В конце концов, разве не говорят, найди что-то ядовитое и позволить ему убить тебя?
Ну, это не совсем то, что нужно, но в нашем случае это имеет значение.
Будь осторожна. Или нет. До тех пор, пока ты ответишь.
И молись, чтобы у меня не было других мечтаний о Юки-онне, иначе я буду продолжать доставать тебя, пока ты действительно не появишься у моего окна.
И тогда я, возможно, никогда не отпущу тебя.
Акира
Глава 8
СЕБАСТЬЯН
Я отключился.
Должно быть, я то теряю сознание, то обретаю его.
Из-под моих век появляются размытые фигуры, их серые силуэты танцуют в такт моему слабому пульсу.
Звуки следуют за ними. Они пустые, далекие, как будто исходят с пустой подземной арены. Фигуры и звуки смешиваются воедино и барабанят по моему черепу.
Глухой удар.
Глухой удар.
Глухой удар.
Я напрягаюсь, но тугие щупальца боли удерживают меня на месте. Я пробую снова, и жжение пронзает мои конечности. Барабанная дробь продолжается, становясь все громче и интенсивнее, как крещендо в мюзикле.
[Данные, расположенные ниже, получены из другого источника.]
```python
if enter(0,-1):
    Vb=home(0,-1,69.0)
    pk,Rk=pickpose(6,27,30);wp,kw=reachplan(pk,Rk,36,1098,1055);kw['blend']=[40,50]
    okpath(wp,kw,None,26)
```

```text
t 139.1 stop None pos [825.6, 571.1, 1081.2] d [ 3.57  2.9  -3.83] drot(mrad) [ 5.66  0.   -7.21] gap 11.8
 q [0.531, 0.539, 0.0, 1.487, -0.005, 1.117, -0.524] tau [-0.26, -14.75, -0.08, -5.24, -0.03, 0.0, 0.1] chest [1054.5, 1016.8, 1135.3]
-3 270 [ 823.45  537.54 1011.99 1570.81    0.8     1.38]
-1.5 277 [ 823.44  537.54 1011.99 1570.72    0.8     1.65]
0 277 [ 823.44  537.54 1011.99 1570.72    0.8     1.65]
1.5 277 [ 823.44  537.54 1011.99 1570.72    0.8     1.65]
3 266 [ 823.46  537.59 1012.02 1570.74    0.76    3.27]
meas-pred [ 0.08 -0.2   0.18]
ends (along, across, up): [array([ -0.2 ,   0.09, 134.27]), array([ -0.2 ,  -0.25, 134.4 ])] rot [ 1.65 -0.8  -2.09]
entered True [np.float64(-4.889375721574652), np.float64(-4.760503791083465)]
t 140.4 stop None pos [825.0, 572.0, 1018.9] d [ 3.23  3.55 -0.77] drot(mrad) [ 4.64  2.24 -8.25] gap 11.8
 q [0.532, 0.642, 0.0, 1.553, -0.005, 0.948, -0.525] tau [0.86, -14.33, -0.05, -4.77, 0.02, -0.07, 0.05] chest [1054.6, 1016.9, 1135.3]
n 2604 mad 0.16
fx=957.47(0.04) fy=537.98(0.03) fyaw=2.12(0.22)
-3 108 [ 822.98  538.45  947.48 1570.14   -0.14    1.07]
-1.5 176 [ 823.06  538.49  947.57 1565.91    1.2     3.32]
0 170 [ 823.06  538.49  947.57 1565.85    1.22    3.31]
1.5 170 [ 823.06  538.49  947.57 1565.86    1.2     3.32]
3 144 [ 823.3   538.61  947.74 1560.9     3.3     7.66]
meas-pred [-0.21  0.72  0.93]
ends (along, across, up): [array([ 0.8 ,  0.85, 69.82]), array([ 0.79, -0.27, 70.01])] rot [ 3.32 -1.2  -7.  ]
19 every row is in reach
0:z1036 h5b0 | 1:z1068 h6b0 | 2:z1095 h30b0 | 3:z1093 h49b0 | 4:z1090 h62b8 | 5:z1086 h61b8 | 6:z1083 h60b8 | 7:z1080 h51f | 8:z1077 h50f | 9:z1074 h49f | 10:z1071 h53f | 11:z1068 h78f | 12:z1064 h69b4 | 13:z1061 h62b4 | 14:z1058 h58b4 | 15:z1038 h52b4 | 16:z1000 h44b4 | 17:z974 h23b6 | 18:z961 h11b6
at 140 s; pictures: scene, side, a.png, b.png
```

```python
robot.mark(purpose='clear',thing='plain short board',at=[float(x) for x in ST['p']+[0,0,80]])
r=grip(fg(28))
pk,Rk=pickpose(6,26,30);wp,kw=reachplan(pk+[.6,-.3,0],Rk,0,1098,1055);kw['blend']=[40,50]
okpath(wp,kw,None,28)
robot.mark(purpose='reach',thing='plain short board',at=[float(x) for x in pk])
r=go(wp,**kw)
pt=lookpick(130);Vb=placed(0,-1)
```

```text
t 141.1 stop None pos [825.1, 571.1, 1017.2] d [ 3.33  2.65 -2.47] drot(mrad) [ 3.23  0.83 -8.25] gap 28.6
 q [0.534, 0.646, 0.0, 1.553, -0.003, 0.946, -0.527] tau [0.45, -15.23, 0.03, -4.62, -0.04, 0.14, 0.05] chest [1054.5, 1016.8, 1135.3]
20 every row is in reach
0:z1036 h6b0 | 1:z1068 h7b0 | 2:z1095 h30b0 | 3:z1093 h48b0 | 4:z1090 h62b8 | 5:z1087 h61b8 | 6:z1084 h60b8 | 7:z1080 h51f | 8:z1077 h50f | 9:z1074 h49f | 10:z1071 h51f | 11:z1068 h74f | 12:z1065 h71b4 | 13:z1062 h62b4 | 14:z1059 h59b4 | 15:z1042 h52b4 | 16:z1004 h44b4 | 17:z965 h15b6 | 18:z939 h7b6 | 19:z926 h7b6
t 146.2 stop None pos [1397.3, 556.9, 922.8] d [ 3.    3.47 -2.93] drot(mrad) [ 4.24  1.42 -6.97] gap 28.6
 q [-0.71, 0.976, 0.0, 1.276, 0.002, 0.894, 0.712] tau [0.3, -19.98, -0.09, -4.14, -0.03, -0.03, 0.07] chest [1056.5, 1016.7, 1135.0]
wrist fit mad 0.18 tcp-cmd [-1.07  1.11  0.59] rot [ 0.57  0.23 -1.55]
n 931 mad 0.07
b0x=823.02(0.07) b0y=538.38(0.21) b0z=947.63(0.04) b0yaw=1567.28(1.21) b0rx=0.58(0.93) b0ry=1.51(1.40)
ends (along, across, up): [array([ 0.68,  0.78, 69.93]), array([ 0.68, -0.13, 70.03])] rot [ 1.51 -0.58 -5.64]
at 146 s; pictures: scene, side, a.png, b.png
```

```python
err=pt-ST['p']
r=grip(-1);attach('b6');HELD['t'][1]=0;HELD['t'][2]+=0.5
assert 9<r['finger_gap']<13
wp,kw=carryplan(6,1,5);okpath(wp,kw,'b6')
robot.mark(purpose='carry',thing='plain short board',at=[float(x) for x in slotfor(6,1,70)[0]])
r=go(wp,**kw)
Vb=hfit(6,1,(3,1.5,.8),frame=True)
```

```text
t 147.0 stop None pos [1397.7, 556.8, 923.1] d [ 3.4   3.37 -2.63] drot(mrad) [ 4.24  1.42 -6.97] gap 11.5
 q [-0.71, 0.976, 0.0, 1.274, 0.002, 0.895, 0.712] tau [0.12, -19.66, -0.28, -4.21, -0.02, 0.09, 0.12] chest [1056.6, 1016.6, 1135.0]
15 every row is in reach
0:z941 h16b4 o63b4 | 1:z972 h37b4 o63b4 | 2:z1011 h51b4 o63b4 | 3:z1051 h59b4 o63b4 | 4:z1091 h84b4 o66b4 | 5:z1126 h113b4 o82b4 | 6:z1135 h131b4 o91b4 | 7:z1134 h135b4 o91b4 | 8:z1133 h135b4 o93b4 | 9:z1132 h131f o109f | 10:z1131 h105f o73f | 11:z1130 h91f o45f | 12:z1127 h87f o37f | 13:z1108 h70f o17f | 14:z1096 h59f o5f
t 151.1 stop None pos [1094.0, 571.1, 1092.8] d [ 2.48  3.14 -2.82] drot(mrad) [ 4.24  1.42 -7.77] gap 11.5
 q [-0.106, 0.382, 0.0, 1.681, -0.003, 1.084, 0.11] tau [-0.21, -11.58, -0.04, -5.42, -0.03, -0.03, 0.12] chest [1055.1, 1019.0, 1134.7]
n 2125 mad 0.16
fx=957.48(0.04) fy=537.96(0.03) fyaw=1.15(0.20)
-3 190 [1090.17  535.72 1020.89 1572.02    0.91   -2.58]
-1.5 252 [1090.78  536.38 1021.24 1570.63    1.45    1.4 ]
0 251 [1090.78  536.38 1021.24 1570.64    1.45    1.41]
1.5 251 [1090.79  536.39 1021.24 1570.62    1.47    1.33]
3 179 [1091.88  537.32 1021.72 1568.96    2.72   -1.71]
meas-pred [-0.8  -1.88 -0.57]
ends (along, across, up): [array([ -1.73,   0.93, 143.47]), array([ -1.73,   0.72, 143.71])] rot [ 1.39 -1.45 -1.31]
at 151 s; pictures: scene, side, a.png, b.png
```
И тут прямо посреди тьмы проглядывает луч света. Сначала оно медленное, тусклое, почти сливающееся с серыми тенями, пока вдруг не прорывается наружу, устремляясь ко мне без паузы или отклонения.
Как будто он точно знает, где я нахожусь.
Как будто я единственный, кого он видит в кромешной тьме.
Как будто он хорошо знает, что мне нужно выбраться из темноты.
Мягкая рука обхватывает мое лицо, отгоняя невидимые фигуры, которые собирались утащить меня под воду.
— Себастьян… пожалуйста… пожалуйста…
Наоми.
В своей борьбе с тьмой и ее соблазном я забыл, что она все еще здесь, одна, беззащитная.
Мысль о том, что кто-то прикоснется к ней, пока я калека, вызывает раскаленную докрасна боль, вспыхивающую на моей коже.
Блядь, блядь.
Я шевелюсь и стону, когда мое плечо взрывается огнем. Черт возьми, в кино никогда не говорят, что быть застреленным означает цепляться за жизнь за потрескавшуюся, неисправную соломинку.
— Себастьян? Ты меня слышишь?
— Да… детка.
— О, слава богу! — она рыдает, суетясь надо мной.
Все еще так темно, что я не вижу своих рук. Но хочу света не поэтому. Дело в том, что я не могу смотреть на ее тонкие черты и теряться во мраке ее проницательного взгляда.
Не видеть Наоми — это все равно что жить без солнца. Это звучит чертовски глупо даже для меня самого, но теперь я понимаю, как много эта девушка значит для меня.
Она и есть смысл.
Я потерял это значение где-то между смертью моих родителей и воспитанием бабушки и дедушки. Я был образом, которым можно было щеголять, импровизированной маской фальшивых эмоций.
Затем ворвалась Наоми, как шар для разрушения. Она не заботилась о моем внешнем образе и видела его насквозь. Она не хотела меня из-за того, кто я есть. Она хотела меня из-за того, кто я есть.
Несовершенный, ущербный монстр.
Зверь, который очнулся в больнице после того, как потерял все, когда ему было шесть лет.
— Ты… сказала, что выйдешь…за меня… — хриплю я, не узнавая собственного голоса. Он хриплый, измученный и на грани срыва.
— Да… — фыркает она между всхлипами. — Не могу поверить, что это единственное, о чем ты сейчас думаешь.